A museum that today there is not any more
The musical instruments of Tadasuni
There was a priest. There was music. Finally, there was a passion.
This is the history of a museum that could be, but, it was not. A history that is completely Sardinian.
From a musical point of view, Sardinia has always been very prosperous; for many centuries, song, dance, balls and various sounds of the traditional instruments, represented an essential element in the life of lots of communities.
In Tadasuni, a small village where more or less 150 inhabitants live and that is situated on the western side of Omodeo Lake, there were the greatest collection of Sardinian traditional instruments.
This extraordinary collection was born a long time ago thanks to the big passion that the priest of the village, Don Giovanni Dore, had for music. All the examples that made up this collection were found by the priest himself in every places of Sardinia and during the time, that passion changed in a systematic collection that was more numerous and that was able to furnishing proofs of the history of traditional music, used by Sardinian people in the most important occasions, of rejoicing during the anniversaries such as weddings or celebrations of the village and of torment, such as in the case of sacred rites of the Sacred Week.
During the time, the priest could collect various kinds of musical instruments, the most of which were represented by wind instruments. Among the most significant there were su pipiolu - alike to the flute of the shepherd, built with a smoked reed, on which there were the holes for the fingers - su sonètte (the accordion), sas benas, is trumbìttas (trumpets) and the most famous launeddas, one of the most ancient proofs of Sardinian polyphonic musicality, unequivocal evidence of people’s archaic life that better than others could express the spirit of tradition.
Among the oddest and the most original things there were sa serragia - built with a dehydrated bladder of a pig and a stretched horsehair for playing it - su trimpanu, a drum built with cork and skin of animal – and various kinds of matraccas, taulittas e rana e’ cannas, instruments used still today because of their big noise during the Easter rites.
This splendid and very uncommon private collection of ancient native musical instruments, was on the point of creating a museum to all the effects, but, this was not and the room where Don Dore conserved the instruments and that slowly changed in a tourist destination visited a lot, today is empty.

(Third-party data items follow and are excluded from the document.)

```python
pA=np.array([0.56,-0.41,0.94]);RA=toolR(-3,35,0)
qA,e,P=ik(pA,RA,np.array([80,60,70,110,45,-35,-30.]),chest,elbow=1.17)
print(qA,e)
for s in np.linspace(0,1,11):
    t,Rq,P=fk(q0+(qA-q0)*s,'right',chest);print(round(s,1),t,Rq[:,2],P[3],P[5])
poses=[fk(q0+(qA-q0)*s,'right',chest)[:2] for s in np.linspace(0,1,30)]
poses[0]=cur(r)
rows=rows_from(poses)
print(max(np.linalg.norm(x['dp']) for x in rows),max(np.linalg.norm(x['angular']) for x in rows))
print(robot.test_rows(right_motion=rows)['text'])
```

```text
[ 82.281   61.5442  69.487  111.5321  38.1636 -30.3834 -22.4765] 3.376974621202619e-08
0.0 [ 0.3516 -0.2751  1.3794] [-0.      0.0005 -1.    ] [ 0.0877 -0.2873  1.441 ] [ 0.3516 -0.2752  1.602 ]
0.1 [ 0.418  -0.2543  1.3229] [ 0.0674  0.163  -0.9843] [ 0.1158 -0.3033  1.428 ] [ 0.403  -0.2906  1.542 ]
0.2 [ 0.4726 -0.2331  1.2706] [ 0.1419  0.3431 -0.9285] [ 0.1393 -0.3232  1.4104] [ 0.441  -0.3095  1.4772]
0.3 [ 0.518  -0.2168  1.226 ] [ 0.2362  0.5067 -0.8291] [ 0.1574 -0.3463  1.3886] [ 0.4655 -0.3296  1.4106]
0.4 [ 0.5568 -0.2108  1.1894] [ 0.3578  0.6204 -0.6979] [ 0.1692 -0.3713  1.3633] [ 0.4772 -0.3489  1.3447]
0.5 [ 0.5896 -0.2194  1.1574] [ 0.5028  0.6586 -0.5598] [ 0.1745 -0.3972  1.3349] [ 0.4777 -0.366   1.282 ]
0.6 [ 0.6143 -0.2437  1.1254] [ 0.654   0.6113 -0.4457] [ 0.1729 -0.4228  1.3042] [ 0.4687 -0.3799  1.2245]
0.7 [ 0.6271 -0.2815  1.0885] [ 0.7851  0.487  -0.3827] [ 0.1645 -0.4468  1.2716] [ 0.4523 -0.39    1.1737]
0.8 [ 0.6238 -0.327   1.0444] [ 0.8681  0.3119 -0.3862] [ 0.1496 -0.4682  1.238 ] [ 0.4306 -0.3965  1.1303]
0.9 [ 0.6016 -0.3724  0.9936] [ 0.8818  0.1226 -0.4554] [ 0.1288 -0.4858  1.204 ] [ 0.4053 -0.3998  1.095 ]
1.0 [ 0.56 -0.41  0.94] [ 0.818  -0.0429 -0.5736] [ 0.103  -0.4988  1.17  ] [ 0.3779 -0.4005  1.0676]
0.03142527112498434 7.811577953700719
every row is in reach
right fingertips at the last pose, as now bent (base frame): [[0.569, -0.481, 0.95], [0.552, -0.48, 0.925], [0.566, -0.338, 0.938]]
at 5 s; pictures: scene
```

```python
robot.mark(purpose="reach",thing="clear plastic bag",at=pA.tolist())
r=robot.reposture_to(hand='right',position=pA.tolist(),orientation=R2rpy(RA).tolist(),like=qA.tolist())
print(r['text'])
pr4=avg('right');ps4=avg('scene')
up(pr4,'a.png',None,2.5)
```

In addition to being able to play them, the priest knew the origins and the history of each instrument that he was able to find with difficulty over the years and he explained everyone visited his collection.
A plain set-up, in a small location with some cupboards arranged by craftsmen. Here more than five hundred more precious examples, as a proof of the extraordinary cultural and anthropological heritage of Sardinian population. Don Dore houses everyone cordially and told the tales of his instruments to the tourists who increased more and more until they became thirty thousand.
But, during the time, his Energy was less and with the advance of old age, before his death in 2009, as if predicted the end of this small big private museum, made an appeal to the citizens and to the organizations so that they did something, in the immediate future, for managing his collection of instruments, because, according to the priest himself, it became heritage of the whole community that had to be safeguarded and not lost.
Preserving untouched this extraordinary ethnographic heritage would have been the natural conclusion that you would have imagined from this beautiful history. But, the end is not that you hoped. This is the history of a museum that for many vicissitudes did not become a museum. The history of a very big heritage by now lost and that cannot be visited by no tourist. There are not guilties or maybe yes, but, this is not the appropriate place for accusing of who would have been able for doing something, but, they did not have done nothing.
There is only the regret for another wasted occasion; for another example of Sardinian culture that was lost. The realization of a true museum would have been the right conclusion for a beautiful history, that from a plain passion was able to result in memory. It would have been an uncommon example of "museum of Sardinian traditional instruments". Now, there is only the name that "sounds" well, but, whose melody is mute. Something that is extraordinarily concrete, that could be, but, it was not, with good peace of Don Dore who left his instruments as a heritage for the whole Island. There is only the reminiscence of a magical place that for many years safeguarded small archaic things and the history of a population that through the music, too, is able to transmit.
Today, we can tell only that. And this history, too, with a sad end has its originality, because among lots of small and unique Sardinian museums could not lack the "almost museum", destined to live only in the memories.